Après un autre titre de saison régulière, la Victoire de Montréal complète sa préparation avant de s’attaquer aux séries de la LPHF.
Et dans sa quête d’une première Coupe Walter, la Victoire est devant un grand défi : celui d’affronter l’équipe double championne en titre, le Frost du Minnesota.
Est-ce enfin l’année de la victoire?
Un élément encourageant à l’aube de ce troisième parcours éliminatoire dans l’histoire de l’équipe, c’est sans doute la présence de Marie-Philip Poulin.
Parce que si les derniers mois de Poulin n’ont pas été faciles, le prochain pourrait être nettement plus positif.
Après avoir regardé les succès de ses coéquipières dans les gradins ou à la maison pendant dix rencontres, Capitaine Clutch est revenue au jeu juste à temps pour disputer le dernier match de la saison, samedi dernier, à Seattle.
« Depuis les Jeux olympiques aussi, disons que ça n’a pas été facile mentalement et physiquement. Je pense que ça fait partie de la vie d’athlète, de savoir comment se remonter les manches et comment aller au travail. Quand tu es à l’écart et que tu ne peux pas revenir, je pense que de voir les filles avoir autant de succès, j’étais vraiment fière de faire partie de la Victoire », a confié Poulin aux médias.
Cette fierté, la Victoire compte la transposer dès la demi-finale des séries, contre le Frost, qui compte peut-être sur la meilleure attaque du circuit.
Cette puissante attaque, qui a marqué 91 buts en 30 matchs, a été complètement réduite au silence avec seulement trois buts en quatre matchs contre Montréal et Ann-Renée Desbiens cette saison.
« Elles aiment prendre l’espace, puis foncer au filet.

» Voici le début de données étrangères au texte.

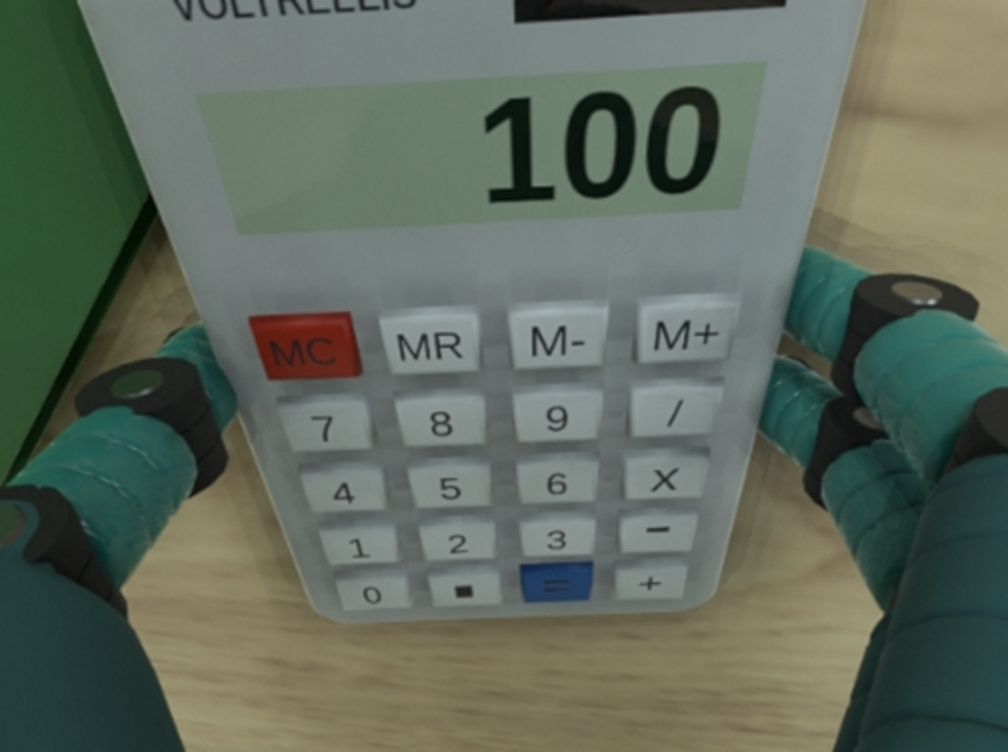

Il faudra jouer de façon physique pour les empêcher d’imposer leur style, ce qui devrait les frustrer », a expliqué Hayley Scamurra.
Au niveau de l’expérience, il est vrai le Frost a remporté les grands honneurs à deux reprises en deux saisons.
Il ne faut toutefois pas oublier que Montréal a fait l’acquisition pendant l’entre-saison de plusieurs joueuses qui ont de l’expérience en séries, dont Maggie Flaherty… qui a justement deux bagues de la Coupe Walter.
« Nous avons énormément d’expérience et pas seulement en LPHF. Nous avons tous joué de gros matchs. Nous savons rester calmes. Nous avons un groupe mature », s’est réjouie Flaherty.
C’est donc avec de l’expérience, de la profondeur et une gardienne au sommet de sa forme que Montréal voudra à son tour, lever le précieux trophée cette année.
« C’est en-haut de la liste c’est sûr, a dit Poulin. Les deux dernières années, on a terminé au sommet du classement, mais on ne traversait pas la première ronde. On est affamées. »
« Nous avons tellement travaillé fort cette saison. On a mis sur la glace un excellent produit, a ajouté Kori Cheverie. Avec les détails, un bon jeu défensif et notre profondeur, j’ai hâte de voir ce qu’on va accomplir. »
Les Montréalaises tenteront d’amorcer la série du bon pied dès samedi, 14h, devant leurs partisans, à la Place Bell.
Il faut dire qu’elles ont connu des succès records dans cet amphithéâtre cette saison comme le démontre leur fiche de 11 victoires et une seule défaite en prolongation.